MOU ini menjadi contoh komitmen antar Komunitas Kreatif di Indonesia untuk berbagi pengetahuan dan pengalaman, serta memperkuat sub sektor industri kreatif yang telah dipetakkan ditiap-tiap kota sebagai kekuatan ekonomi baru. Kita telah banyak menguras energi positif menjadi energi negatif karena kecenderungan berkompetisi antar kota. Ekonomi kreatif dapat dengan mudah berkembang jika kota-kota di Indonesia dapat berjejaring dengan baik dan berkesinambungan.

Setiap kota memiliki keunggulan dalam menghasilkan produk kreatif dan menjadi ciri khas dari kota tersebut. Dengan jejaring ini, pasar akan terbuka luas dan SDM disetiap kota bisa saling berinteraksi dan melakukan pelatihan bersama, serta membentuk solidaritas sehingga permasalahan pengembangan industri kreatif dengan cepat menghasilkan solusi. Jejaring BCCF sudah terbangun antar kota-kota di Asean untuk menghadapi Masyarakat Ekonomi Asean dan kota-kota di Eropa untuk menyambut kehadiran Masyarakat Ekonomi Dunia.

Ini merupakan bentuk jejaring, sinergisitas dan kolaborasi antar Komunitas Kreatif yang ada di Kendari dan di Bandung yang diperkuat dengan sebuah nota kesepahaman sehingga terjalin kerjasama pengembangan ekonomi kreatif dalam membangun industri kreatif antar kedua wilayah secara nyata. Wujud MOU tersebut akan dituangkan dalam bentuk sharing program bersama dalam mengupayakan kota layak huni yang memanfaatkan kreatifitas sebagai salah satu modal utama dalam meningkatkan kesejahteraan. Serta penguatan kelembagaan dengan mengangkat harkat, martabat dan derajat Komunitas dan Usaha Mikro Kecil lokal.

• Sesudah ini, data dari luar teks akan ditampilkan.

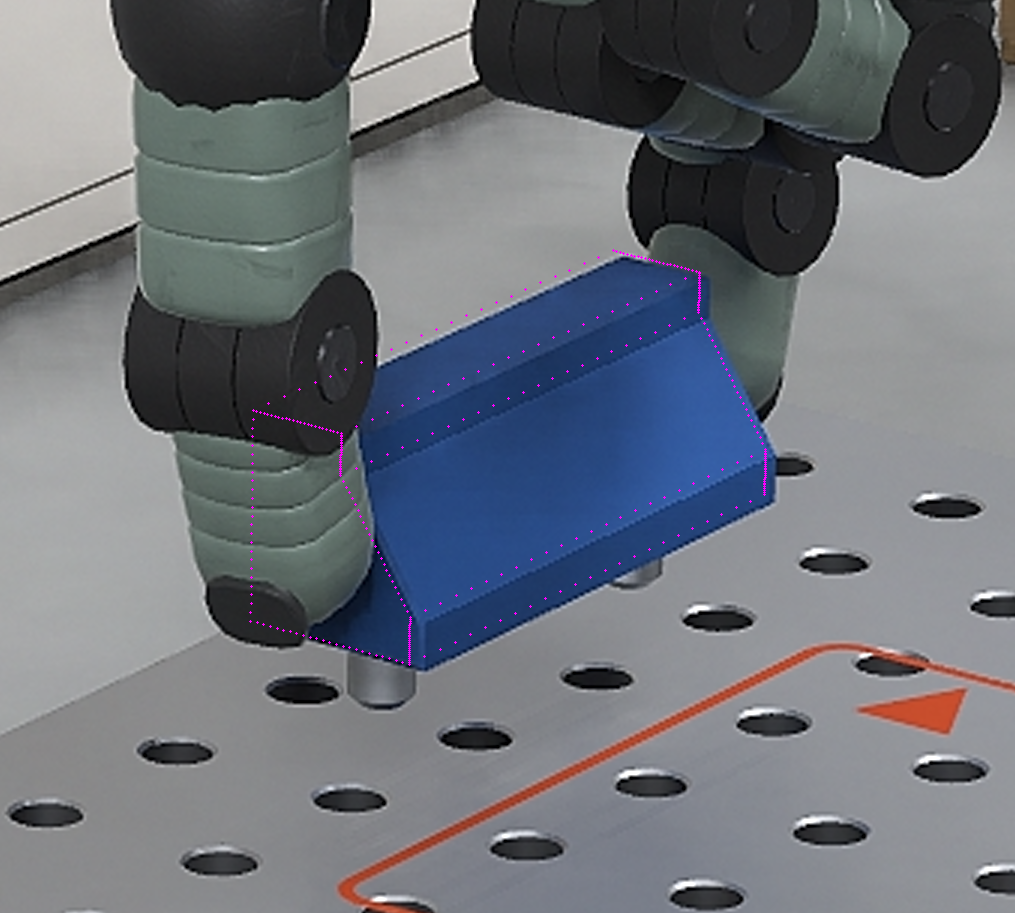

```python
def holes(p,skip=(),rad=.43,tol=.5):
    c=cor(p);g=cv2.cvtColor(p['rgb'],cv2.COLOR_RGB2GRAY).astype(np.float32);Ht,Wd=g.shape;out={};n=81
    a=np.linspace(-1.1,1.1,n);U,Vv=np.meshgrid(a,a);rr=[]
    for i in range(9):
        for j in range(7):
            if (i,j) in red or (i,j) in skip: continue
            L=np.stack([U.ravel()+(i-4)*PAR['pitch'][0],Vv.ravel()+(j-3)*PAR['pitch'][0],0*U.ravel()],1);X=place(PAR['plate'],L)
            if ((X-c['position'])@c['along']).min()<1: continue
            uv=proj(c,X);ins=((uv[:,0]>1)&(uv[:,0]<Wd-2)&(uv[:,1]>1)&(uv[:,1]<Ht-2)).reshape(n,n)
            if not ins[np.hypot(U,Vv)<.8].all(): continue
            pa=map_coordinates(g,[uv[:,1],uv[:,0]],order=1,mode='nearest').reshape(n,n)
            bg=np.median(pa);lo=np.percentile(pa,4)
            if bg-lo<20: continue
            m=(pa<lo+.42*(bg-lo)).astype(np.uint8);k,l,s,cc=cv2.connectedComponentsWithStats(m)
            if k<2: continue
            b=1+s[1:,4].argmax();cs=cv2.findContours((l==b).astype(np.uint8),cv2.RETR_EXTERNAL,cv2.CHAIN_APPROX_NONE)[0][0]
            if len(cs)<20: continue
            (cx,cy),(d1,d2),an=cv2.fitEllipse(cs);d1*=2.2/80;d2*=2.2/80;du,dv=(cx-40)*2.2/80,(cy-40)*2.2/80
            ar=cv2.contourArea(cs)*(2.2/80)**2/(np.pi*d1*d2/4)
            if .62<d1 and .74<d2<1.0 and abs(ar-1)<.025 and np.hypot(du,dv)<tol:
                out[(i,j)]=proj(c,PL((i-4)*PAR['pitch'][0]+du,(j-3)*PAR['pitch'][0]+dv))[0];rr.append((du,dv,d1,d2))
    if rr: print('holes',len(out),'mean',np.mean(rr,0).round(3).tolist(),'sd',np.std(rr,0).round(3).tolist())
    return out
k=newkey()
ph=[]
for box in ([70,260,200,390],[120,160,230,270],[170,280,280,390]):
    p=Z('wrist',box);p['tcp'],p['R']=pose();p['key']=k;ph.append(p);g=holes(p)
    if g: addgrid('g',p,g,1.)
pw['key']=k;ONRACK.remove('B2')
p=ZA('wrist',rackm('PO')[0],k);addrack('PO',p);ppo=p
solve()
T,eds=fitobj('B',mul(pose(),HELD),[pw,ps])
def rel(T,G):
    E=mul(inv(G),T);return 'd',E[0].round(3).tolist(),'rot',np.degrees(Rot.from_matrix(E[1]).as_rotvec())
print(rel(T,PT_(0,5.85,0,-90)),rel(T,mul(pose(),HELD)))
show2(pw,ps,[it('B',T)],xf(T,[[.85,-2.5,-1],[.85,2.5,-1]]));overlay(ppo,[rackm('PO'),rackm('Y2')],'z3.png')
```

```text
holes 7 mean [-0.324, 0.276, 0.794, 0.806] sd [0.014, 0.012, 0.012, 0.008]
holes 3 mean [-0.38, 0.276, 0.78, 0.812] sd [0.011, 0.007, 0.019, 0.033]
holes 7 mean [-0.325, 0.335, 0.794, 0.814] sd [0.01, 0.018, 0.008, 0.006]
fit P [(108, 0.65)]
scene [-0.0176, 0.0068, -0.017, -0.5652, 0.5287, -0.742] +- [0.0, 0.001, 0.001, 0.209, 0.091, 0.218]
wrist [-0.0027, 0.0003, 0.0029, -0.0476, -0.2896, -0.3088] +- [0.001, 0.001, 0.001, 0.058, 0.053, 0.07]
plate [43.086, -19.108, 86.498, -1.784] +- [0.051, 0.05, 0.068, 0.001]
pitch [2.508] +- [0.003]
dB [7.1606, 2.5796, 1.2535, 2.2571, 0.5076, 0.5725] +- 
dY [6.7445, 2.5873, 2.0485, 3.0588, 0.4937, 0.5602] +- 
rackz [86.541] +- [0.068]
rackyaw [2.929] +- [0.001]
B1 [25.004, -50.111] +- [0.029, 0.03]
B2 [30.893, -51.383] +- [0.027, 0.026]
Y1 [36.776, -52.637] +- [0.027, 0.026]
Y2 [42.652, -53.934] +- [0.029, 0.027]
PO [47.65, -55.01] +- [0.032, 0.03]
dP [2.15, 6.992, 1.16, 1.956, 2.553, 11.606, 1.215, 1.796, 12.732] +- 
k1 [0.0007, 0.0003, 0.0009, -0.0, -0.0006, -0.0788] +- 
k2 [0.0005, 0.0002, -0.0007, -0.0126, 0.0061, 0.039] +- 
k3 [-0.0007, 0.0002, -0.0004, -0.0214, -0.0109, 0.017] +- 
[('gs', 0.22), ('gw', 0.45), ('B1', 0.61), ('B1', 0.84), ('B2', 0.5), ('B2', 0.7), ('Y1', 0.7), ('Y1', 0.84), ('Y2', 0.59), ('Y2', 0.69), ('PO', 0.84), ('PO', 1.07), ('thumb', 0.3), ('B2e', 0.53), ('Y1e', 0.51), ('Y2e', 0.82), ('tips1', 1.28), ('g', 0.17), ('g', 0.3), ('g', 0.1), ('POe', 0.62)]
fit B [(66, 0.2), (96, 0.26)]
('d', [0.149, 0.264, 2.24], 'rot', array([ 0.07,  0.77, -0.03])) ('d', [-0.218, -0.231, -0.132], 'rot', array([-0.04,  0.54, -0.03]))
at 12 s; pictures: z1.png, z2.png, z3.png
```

Pada tanggal 21 Desember 2015 telah di Launching Indonesia Creative Cities Network (ICCN); Jejaring Kabupaten Kota Kreatif Indonesia sebagai Lembaga Independen Nasional yang diresmikan oleh Badan Ekonomi Kreatif Republik Indonesia di Jakarta. ICCN lahir berkat inisiasi dari Bandung Creative City Forum bersama dengan Kendari Kreatif serta beberapa Komunitas Kreatif dibeberapa kota lainnya. ICCN dibentuk pada saat Creative Cities Conference (CCC) yang merupakan rangkaian dari Konferensi Asia Afrika (KAA) dikota Bandung pada tanggal 27 April 2015 dan telah dideklarasikan dalam acara Indonesia Creative Cities Conference (ICCC) di kota Solo pada tanggal 25 Oktober 2015.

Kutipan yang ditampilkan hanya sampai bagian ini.